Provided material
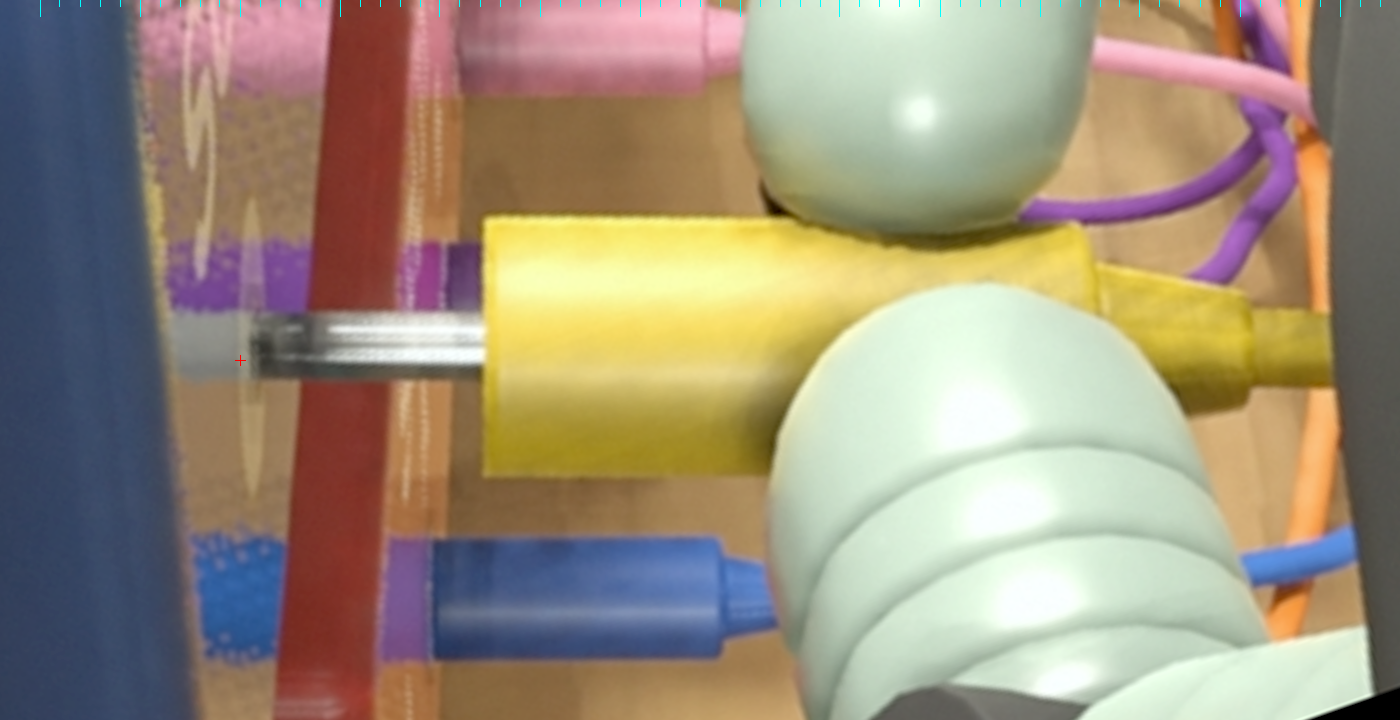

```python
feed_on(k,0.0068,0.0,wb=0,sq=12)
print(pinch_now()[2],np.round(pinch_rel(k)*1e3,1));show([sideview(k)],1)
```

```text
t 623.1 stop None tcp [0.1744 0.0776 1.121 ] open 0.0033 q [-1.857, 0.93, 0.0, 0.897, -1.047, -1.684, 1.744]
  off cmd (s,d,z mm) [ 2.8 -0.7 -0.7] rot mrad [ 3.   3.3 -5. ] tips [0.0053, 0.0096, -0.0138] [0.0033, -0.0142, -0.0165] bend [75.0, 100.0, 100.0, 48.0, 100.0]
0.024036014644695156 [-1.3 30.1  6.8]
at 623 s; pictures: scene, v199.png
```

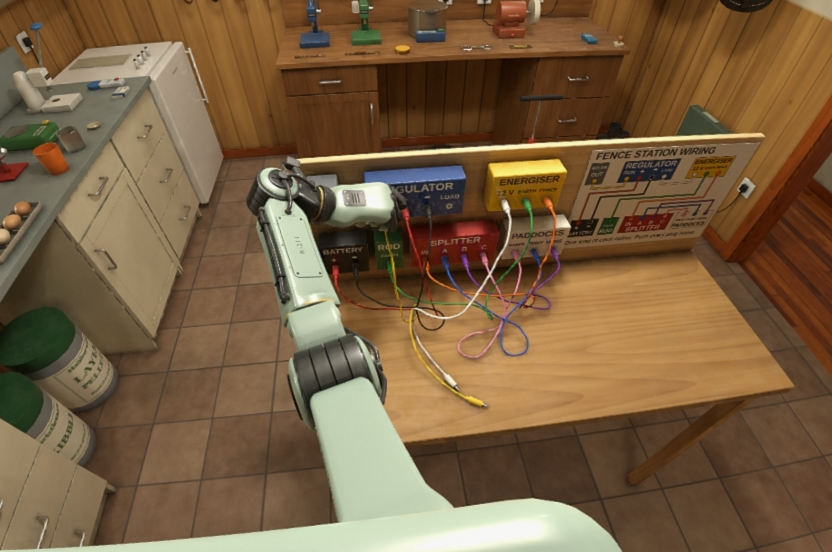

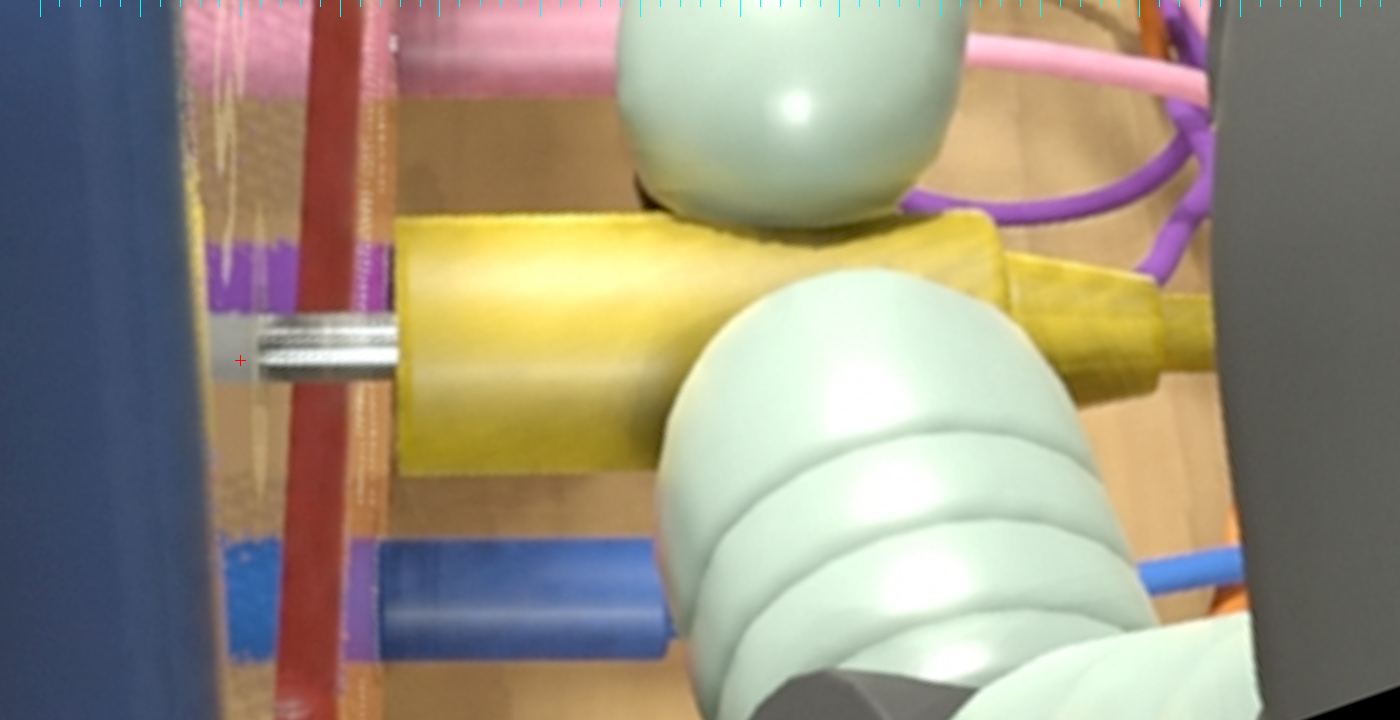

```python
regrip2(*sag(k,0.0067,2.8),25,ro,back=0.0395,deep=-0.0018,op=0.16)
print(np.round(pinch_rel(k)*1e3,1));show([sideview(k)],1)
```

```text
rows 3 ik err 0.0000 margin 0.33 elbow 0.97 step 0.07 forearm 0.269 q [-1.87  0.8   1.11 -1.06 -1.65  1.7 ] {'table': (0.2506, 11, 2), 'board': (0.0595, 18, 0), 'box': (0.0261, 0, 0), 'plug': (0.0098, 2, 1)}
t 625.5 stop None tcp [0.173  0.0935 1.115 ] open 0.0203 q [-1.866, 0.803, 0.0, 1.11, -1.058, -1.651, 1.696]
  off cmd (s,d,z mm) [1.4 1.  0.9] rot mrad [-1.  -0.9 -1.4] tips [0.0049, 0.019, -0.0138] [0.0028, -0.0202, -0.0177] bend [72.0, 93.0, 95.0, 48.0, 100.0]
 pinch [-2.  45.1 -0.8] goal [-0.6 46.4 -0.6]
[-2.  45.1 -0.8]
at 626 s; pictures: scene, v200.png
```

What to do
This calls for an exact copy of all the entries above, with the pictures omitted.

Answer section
```python
feed_on(k,0.0068,0.0,wb=0,sq=12)
print(pinch_now()[2],np.round(pinch_rel(k)*1e3,1));show([sideview(k)],1)
```

```text
t 623.1 stop None tcp [0.1744 0.0776 1.121 ] open 0.0033 q [-1.857, 0.93, 0.0, 0.897, -1.047, -1.684, 1.744]
  off cmd (s,d,z mm) [ 2.8 -0.7 -0.7] rot mrad [ 3.   3.3 -5. ] tips [0.0053, 0.0096, -0.0138] [0.0033, -0.0142, -0.0165] bend [75.0, 100.0, 100.0, 48.0, 100.0]
0.024036014644695156 [-1.3 30.1  6.8]
at 623 s; pictures: scene, v199.png
```



```python
regrip2(*sag(k,0.0067,2.8),25,ro,back=0.0395,deep=-0.0018,op=0.16)
print(np.round(pinch_rel(k)*1e3,1));show([sideview(k)],1)
```

```text
rows 3 ik err 0.0000 margin 0.33 elbow 0.97 step 0.07 forearm 0.269 q [-1.87  0.8   1.11 -1.06 -1.65  1.7 ] {'table': (0.2506, 11, 2), 'board': (0.0595, 18, 0), 'box': (0.0261, 0, 0), 'plug': (0.0098, 2, 1)}
t 625.5 stop None tcp [0.173  0.0935 1.115 ] open 0.0203 q [-1.866, 0.803, 0.0, 1.11, -1.058, -1.651, 1.696]
  off cmd (s,d,z mm) [1.4 1.  0.9] rot mrad [-1.  -0.9 -1.4] tips [0.0049, 0.019, -0.0138] [0.0028, -0.0202, -0.0177] bend [72.0, 93.0, 95.0, 48.0, 100.0]
 pinch [-2.  45.1 -0.8] goal [-0.6 46.4 -0.6]
[-2.  45.1 -0.8]
at 626 s; pictures: scene, v200.png
```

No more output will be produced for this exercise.